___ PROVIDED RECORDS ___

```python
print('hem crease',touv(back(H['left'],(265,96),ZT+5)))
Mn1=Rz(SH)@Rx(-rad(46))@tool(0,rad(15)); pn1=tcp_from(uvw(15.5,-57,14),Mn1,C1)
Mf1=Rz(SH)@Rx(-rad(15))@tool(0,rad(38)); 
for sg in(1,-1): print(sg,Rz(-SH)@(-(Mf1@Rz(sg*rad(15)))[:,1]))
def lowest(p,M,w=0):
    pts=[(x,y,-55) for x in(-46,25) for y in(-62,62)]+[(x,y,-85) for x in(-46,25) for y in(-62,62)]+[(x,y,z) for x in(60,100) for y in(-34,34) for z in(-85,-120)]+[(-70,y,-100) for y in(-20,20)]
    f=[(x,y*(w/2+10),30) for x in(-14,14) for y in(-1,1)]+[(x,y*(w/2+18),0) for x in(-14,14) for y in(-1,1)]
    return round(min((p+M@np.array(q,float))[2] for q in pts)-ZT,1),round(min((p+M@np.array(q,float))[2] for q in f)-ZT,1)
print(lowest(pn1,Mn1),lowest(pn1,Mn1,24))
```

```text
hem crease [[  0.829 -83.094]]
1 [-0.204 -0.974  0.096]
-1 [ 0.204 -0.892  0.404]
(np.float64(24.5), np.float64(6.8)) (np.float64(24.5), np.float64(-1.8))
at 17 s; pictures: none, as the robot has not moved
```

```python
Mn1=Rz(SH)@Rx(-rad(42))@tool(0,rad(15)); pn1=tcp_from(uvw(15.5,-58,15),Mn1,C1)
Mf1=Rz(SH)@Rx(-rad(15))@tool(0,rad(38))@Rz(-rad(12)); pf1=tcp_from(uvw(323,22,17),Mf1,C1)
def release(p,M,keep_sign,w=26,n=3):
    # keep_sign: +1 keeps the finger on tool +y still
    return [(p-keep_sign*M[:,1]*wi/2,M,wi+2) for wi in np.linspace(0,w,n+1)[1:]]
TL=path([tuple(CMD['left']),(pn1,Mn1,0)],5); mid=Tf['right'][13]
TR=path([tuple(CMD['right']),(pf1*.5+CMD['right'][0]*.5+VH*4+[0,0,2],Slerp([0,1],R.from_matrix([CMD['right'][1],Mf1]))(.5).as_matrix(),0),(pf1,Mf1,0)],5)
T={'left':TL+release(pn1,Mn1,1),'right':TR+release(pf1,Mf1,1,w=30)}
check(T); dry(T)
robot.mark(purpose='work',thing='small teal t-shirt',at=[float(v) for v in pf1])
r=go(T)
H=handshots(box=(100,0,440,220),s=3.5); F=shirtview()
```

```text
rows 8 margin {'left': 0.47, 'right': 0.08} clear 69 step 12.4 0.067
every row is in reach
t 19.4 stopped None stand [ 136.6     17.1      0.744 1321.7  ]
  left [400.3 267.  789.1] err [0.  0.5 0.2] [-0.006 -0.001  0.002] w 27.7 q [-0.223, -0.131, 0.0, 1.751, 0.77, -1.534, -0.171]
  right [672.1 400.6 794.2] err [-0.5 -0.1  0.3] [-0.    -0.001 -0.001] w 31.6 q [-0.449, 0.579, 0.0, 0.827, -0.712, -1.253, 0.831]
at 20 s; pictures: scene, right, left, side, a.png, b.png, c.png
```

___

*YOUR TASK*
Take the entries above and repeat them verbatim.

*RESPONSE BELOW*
```python
print('hem crease',touv(back(H['left'],(265,96),ZT+5)))
Mn1=Rz(SH)@Rx(-rad(46))@tool(0,rad(15)); pn1=tcp_from(uvw(15.5,-57,14),Mn1,C1)
Mf1=Rz(SH)@Rx(-rad(15))@tool(0,rad(38)); 
for sg in(1,-1): print(sg,Rz(-SH)@(-(Mf1@Rz(sg*rad(15)))[:,1]))
def lowest(p,M,w=0):
    pts=[(x,y,-55) for x in(-46,25) for y in(-62,62)]+[(x,y,-85) for x in(-46,25) for y in(-62,62)]+[(x,y,z) for x in(60,100) for y in(-34,34) for z in(-85,-120)]+[(-70,y,-100) for y in(-20,20)]
    f=[(x,y*(w/2+10),30) for x in(-14,14) for y in(-1,1)]+[(x,y*(w/2+18),0) for x in(-14,14) for y in(-1,1)]
    return round(min((p+M@np.array(q,float))[2] for q in pts)-ZT,1),round(min((p+M@np.array(q,float))[2] for q in f)-ZT,1)
print(lowest(pn1,Mn1),lowest(pn1,Mn1,24))
```

```text
hem crease [[  0.829 -83.094]]
1 [-0.204 -0.974  0.096]
-1 [ 0.204 -0.892  0.404]
(np.float64(24.5), np.float64(6.8)) (np.float64(24.5), np.float64(-1.8))
at 17 s; pictures: none, as the robot has not moved
```

```python
Mn1=Rz(SH)@Rx(-rad(42))@tool(0,rad(15)); pn1=tcp_from(uvw(15.5,-58,15),Mn1,C1)
Mf1=Rz(SH)@Rx(-rad(15))@tool(0,rad(38))@Rz(-rad(12)); pf1=tcp_from(uvw(323,22,17),Mf1,C1)
def release(p,M,keep_sign,w=26,n=3):
    # keep_sign: +1 keeps the finger on tool +y still
    return [(p-keep_sign*M[:,1]*wi/2,M,wi+2) for wi in np.linspace(0,w,n+1)[1:]]
TL=path([tuple(CMD['left']),(pn1,Mn1,0)],5); mid=Tf['right'][13]
TR=path([tuple(CMD['right']),(pf1*.5+CMD['right'][0]*.5+VH*4+[0,0,2],Slerp([0,1],R.from_matrix([CMD['right'][1],Mf1]))(.5).as_matrix(),0),(pf1,Mf1,0)],5)
T={'left':TL+release(pn1,Mn1,1),'right':TR+release(pf1,Mf1,1,w=30)}
check(T); dry(T)
robot.mark(purpose='work',thing='small teal t-shirt',at=[float(v) for v in pf1])
r=go(T)
H=handshots(box=(100,0,440,220),s=3.5); F=shirtview()
```

```text
rows 8 margin {'left': 0.47, 'right': 0.08} clear 69 step 12.4 0.067
every row is in reach
t 19.4 stopped None stand [ 136.6     17.1      0.744 1321.7  ]
  left [400.3 267.  789.1] err [0.  0.5 0.2] [-0.006 -0.001  0.002] w 27.7 q [-0.223, -0.131, 0.0, 1.751, 0.77, -1.534, -0.171]
  right [672.1 400.6 794.2] err [-0.5 -0.1  0.3] [-0.    -0.001 -0.001] w 31.6 q [-0.449, 0.579, 0.0, 0.827, -0.712, -1.253, 0.831]
at 20 s; pictures: scene, right, left, side, a.png, b.png, c.png
```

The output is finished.